Keratin, a versatile bioprotein, has seen a tremendous industrial exploitation due to its outstanding biodegradability and biocompatibility nature. Keratin is primarily derived from substrates such as feathers, nails, horns, beaks, hair and bovine hoofs. The generation of chicken and pigeon feather wastes has risen over the years in Vellore. When it is not discarded properly, this acts as a major root cause for the dissemination of various diseases to humans. The primary aim of this research is to remediate these wastes by extracting the keratin and to prove that beta-mercaptoethanol enhances keratinase activity by in-silico approach for degradation of these wastes.

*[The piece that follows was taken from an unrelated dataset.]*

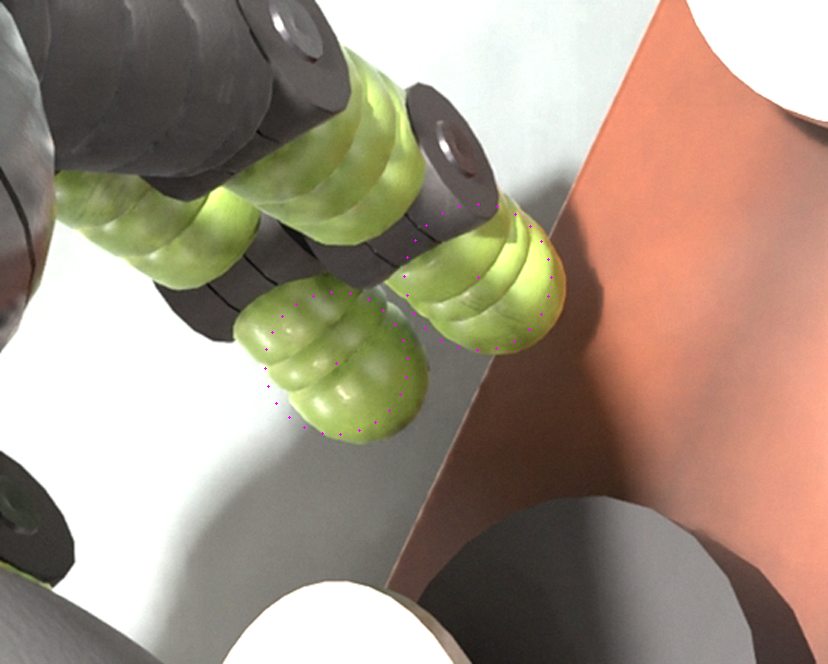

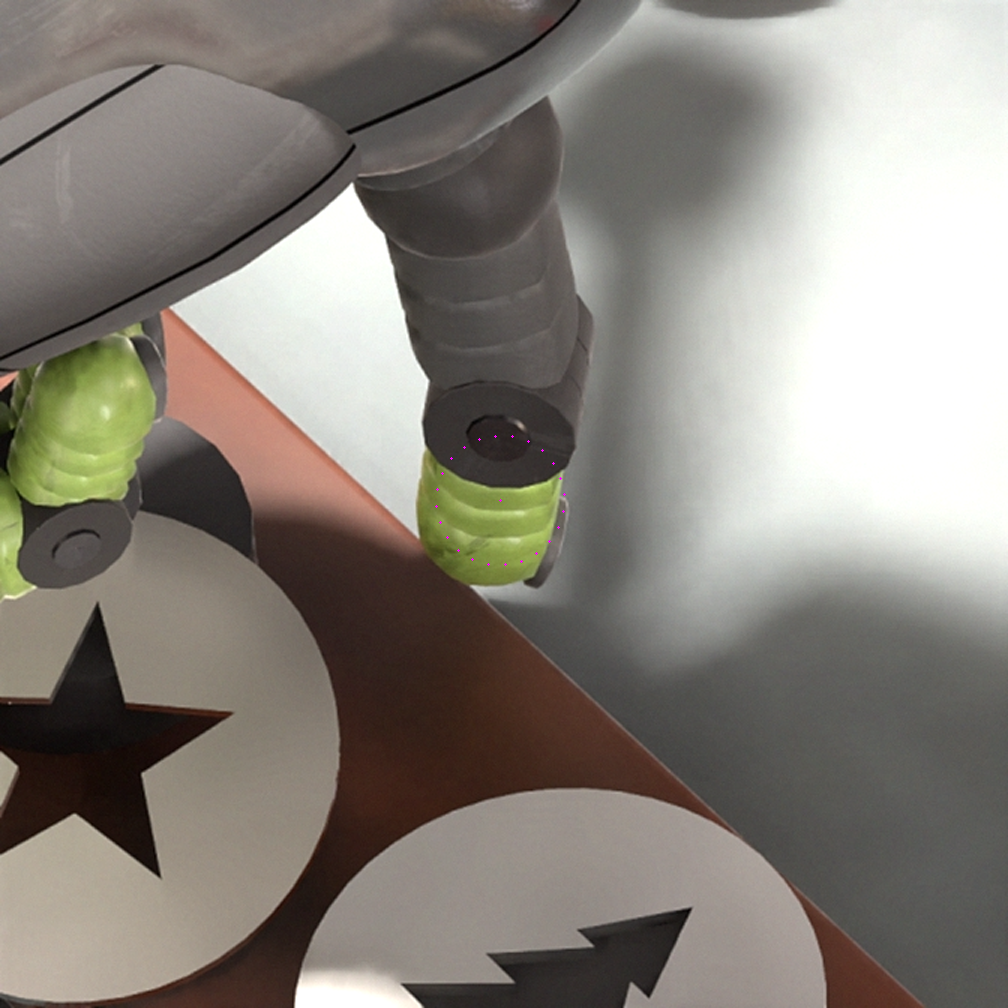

In light of this, the feathers from the dumped sites of Vellore were exploited and the keratin was extracted from country chicken and pigeon feathers which yields a concentration of 3.44 mg/L and 2.8 mg/L of keratin. This extraction procedure is significantly more cost-effective and yields more keratin than earlier approaches. The crystallographic structures of keratin were examined by X-ray diffraction studies. The functional group of the keratin was analyzed by using Fourier-transform infrared spectroscopy and confirmed the presence of cysteine-cystine, glutamic acid and tryptophan. The mode of action and degree of effectiveness of keratin were studied using Lipinski's rule of 5. In addition, the Protein Data Bank was used to retrieve the keratinase structure of Meiothermus taiwanensis WR-220, which has the National Center for Biotechnology Information (NCBI) and Protein Data Bank (PDB) accession ID-5WSL and the enzyme's tertiary structure was studied with the SwissModel tool. Using Autodock, beta-mercaptoethanol was docked with keratinase and enzyme-ligand in-silico interactions prove that ligand enhances the activity of microbial keratinase.